After April 1, banks will be required to book as loan exposures all bonds and other debt securities acquired after December 31 2005.

The new definition excludes bonds and other debt securities issued or underwritten by national governments, central or local banks or entities rated at least Baa3 by Moody’s or BBB- by Standard&Poor’s or Fitch Ratings.

The central bank will also recommend that loans to households (consumer and mortgage loans) should only be granted if the remaining income is at least 100 leva for a household member after interest rate and principal are paid each month.

The central bank has introduced a series of restrictions in the past two years to slow the growth in lending. As a result, credit growth slowed to about 30 per cent in 2005 from 50 per cent in both 2003 and 2004.

BNB has said it plans that the new restrictions will slow credit growth to 17.5 per cent this year.

The IMF has repeatedly warned the country of risks that may arise from the widening of its current account deficit. The Fund and BNB have blamed the rise on the generous lending to consumers that has fuelled imports, increasing the trade deficit and opening a wider gap in the country’s current account balance.

Bulgaria targets a current account deficit of 12 per cent of GDP for this year.

The Cabinet agreed in January to demands from the IMF to aim for a budget surplus equal to three per cent of GDP this year in order to offset possible risks from a deteriorating external balance. However, the Government could lower the fiscal surplus target if the current account deficit fell below 12 per cent of GDP in 2006.

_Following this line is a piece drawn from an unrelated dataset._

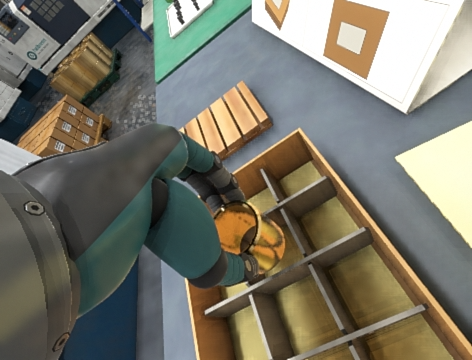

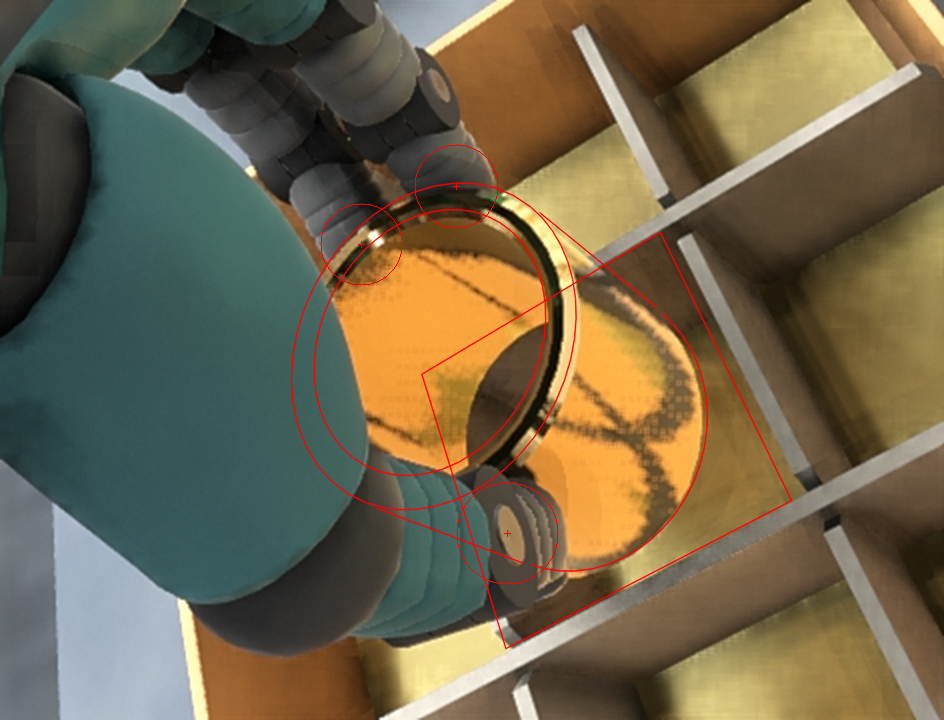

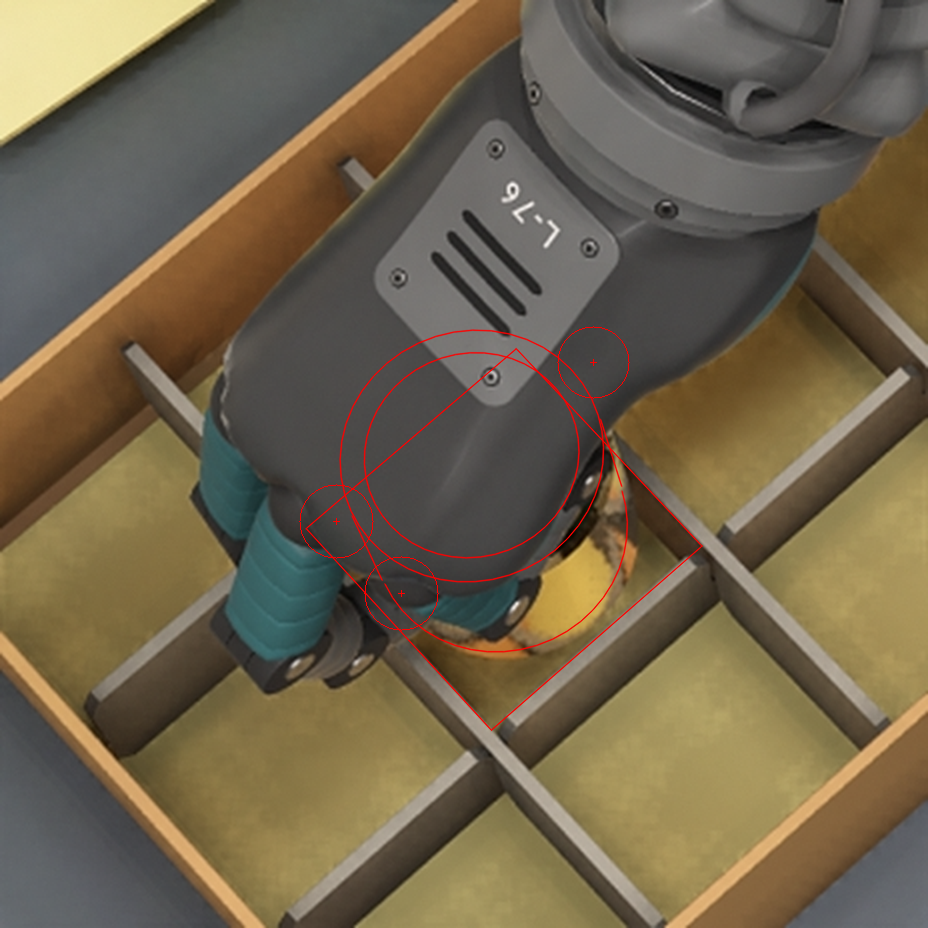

International investors are carefully monitoring the current account gap in Bulgaria as the country operates under an IMF-advised currency board system that pegs the national currency, the lev, to the euro, bans the central bank from lending to the government, and restricts the central bank’s options for monetary policy influencing.

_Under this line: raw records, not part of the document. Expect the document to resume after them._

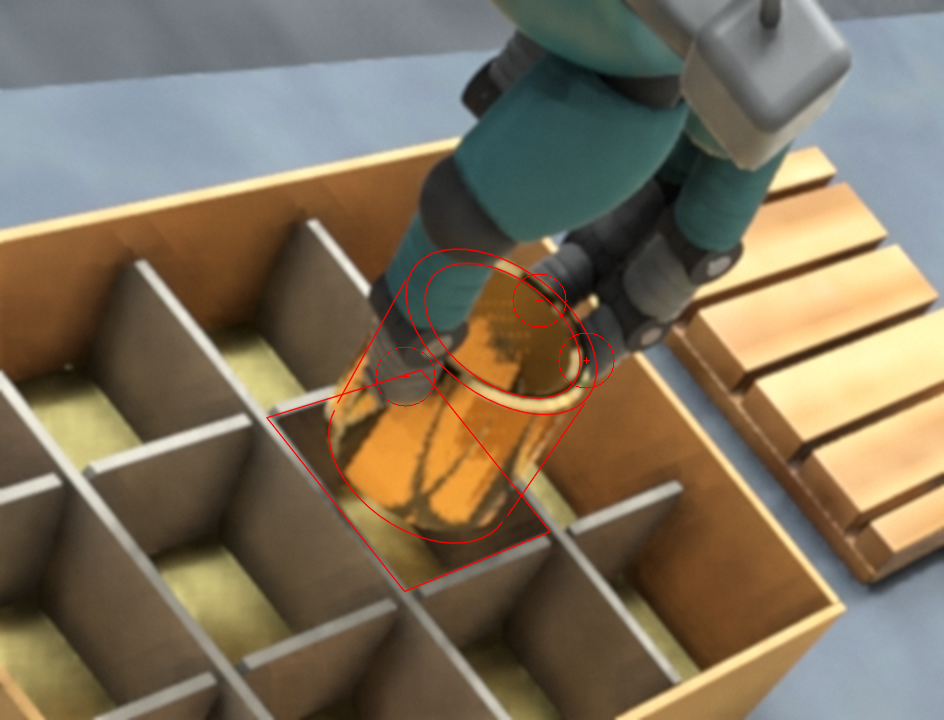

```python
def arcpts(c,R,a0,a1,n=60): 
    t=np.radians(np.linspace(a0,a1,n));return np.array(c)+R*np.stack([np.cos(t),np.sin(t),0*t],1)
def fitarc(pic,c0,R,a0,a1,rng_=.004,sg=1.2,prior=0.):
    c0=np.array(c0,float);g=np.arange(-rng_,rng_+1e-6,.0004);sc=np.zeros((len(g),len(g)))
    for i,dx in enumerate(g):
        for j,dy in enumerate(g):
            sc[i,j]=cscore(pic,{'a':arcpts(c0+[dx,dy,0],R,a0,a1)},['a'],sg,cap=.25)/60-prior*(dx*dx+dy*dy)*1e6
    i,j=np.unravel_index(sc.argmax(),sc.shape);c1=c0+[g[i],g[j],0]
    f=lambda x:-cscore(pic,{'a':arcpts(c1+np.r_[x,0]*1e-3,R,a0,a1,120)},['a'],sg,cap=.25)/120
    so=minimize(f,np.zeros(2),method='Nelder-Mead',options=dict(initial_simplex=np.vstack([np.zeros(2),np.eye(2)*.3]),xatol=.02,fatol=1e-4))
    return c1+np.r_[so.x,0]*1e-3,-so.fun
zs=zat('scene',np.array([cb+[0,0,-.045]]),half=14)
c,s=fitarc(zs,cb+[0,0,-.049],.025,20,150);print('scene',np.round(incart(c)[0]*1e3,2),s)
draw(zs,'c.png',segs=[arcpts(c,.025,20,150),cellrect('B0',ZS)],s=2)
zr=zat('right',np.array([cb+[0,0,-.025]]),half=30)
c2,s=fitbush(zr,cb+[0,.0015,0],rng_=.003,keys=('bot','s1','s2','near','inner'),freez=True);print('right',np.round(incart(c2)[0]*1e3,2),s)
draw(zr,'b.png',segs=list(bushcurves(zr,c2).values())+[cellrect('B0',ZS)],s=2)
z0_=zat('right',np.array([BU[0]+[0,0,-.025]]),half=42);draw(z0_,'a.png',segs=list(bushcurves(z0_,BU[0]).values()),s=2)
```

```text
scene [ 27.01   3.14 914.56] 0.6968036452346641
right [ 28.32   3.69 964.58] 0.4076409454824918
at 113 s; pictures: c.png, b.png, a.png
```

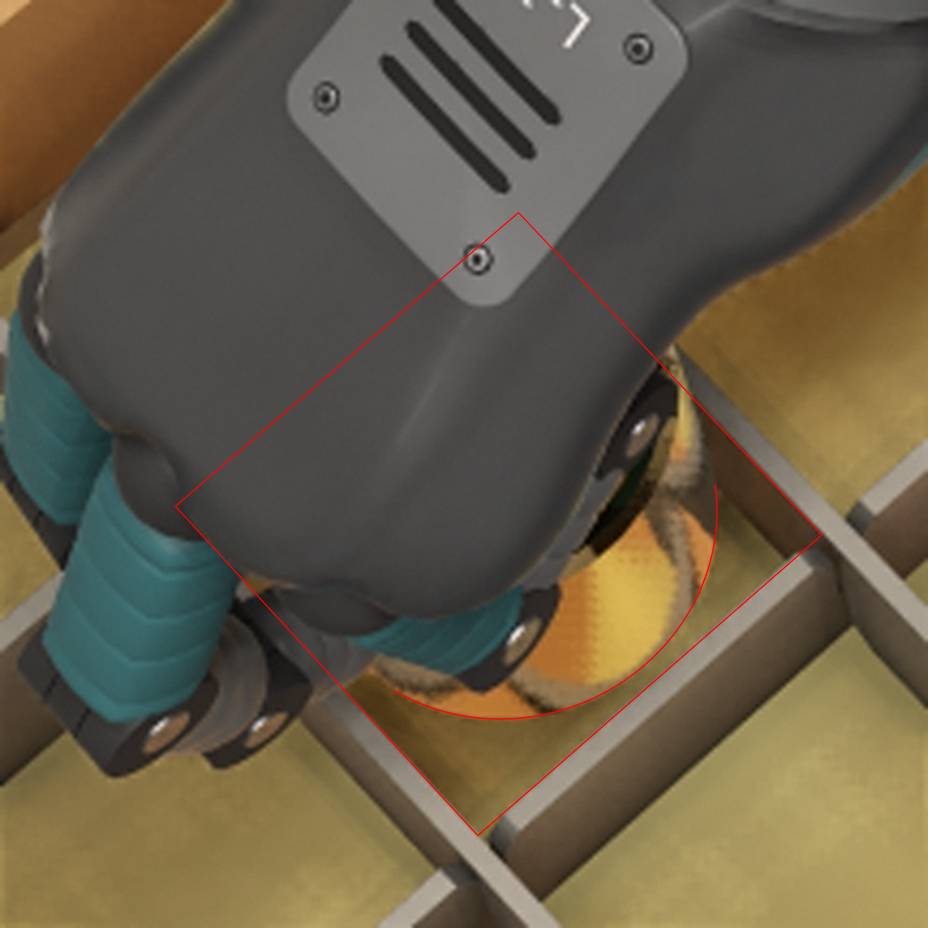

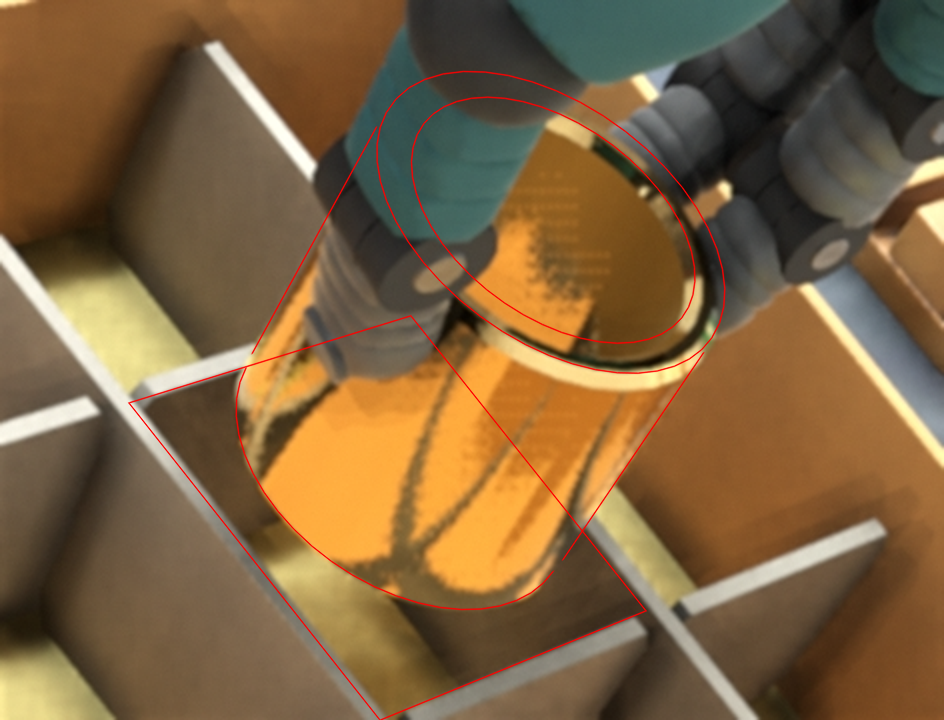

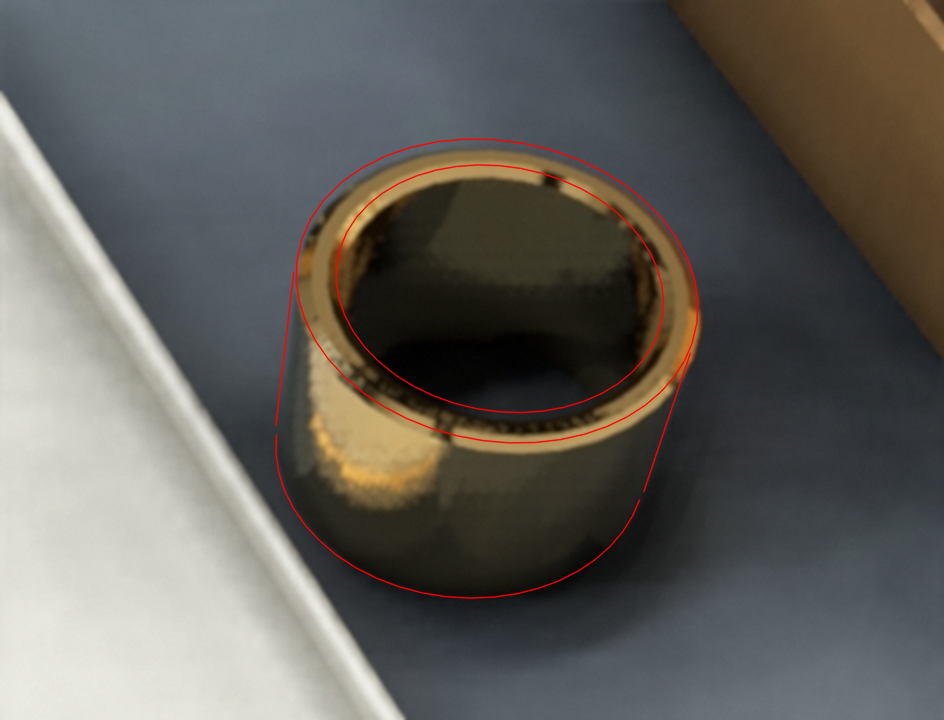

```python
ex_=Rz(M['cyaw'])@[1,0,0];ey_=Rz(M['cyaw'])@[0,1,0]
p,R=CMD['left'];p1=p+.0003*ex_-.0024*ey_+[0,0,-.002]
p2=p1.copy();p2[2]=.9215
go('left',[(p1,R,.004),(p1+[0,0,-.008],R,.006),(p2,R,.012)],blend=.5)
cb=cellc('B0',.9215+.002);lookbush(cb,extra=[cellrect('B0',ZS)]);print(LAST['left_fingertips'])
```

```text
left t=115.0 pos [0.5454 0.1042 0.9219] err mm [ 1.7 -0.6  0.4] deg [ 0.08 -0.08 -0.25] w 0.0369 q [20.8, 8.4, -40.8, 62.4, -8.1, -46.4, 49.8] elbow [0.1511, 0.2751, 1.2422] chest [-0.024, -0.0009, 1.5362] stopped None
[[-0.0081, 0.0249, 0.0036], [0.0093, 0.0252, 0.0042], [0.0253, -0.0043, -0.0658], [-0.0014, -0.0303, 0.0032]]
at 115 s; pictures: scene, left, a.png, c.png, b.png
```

In another development on February 27, European Central Bank (ECB) president, Jean-Claude Trichet, who was on a visit to Sofia, identified the rising balance of payments and inflation as the two major challenges facing Bulgaria on its path to joining the European Union and the eurozone.

In Trichet’s view, the dynamic of the current account deficit shows it needs more attention. The dynamic must be improved by more loans granted to the private sector, and by measures of BNB seeking to restrict lending to households, he believes.

Trichet described inflation as the most serious difficulty on the road to joining the eurozone and the adoption of the euro. He said that the 6.5 per cent inflation in 2005 was too high and a lot remained to be done to bring it under control. Its volatility proves it - from 3.4 per cent it dropped to 2.3 per cent in 2003, and now is climbing again.

“A rigid fiscal policy combined with acceleration of the structural reforms will play a pivotal role in curing inflation,” Trichet said.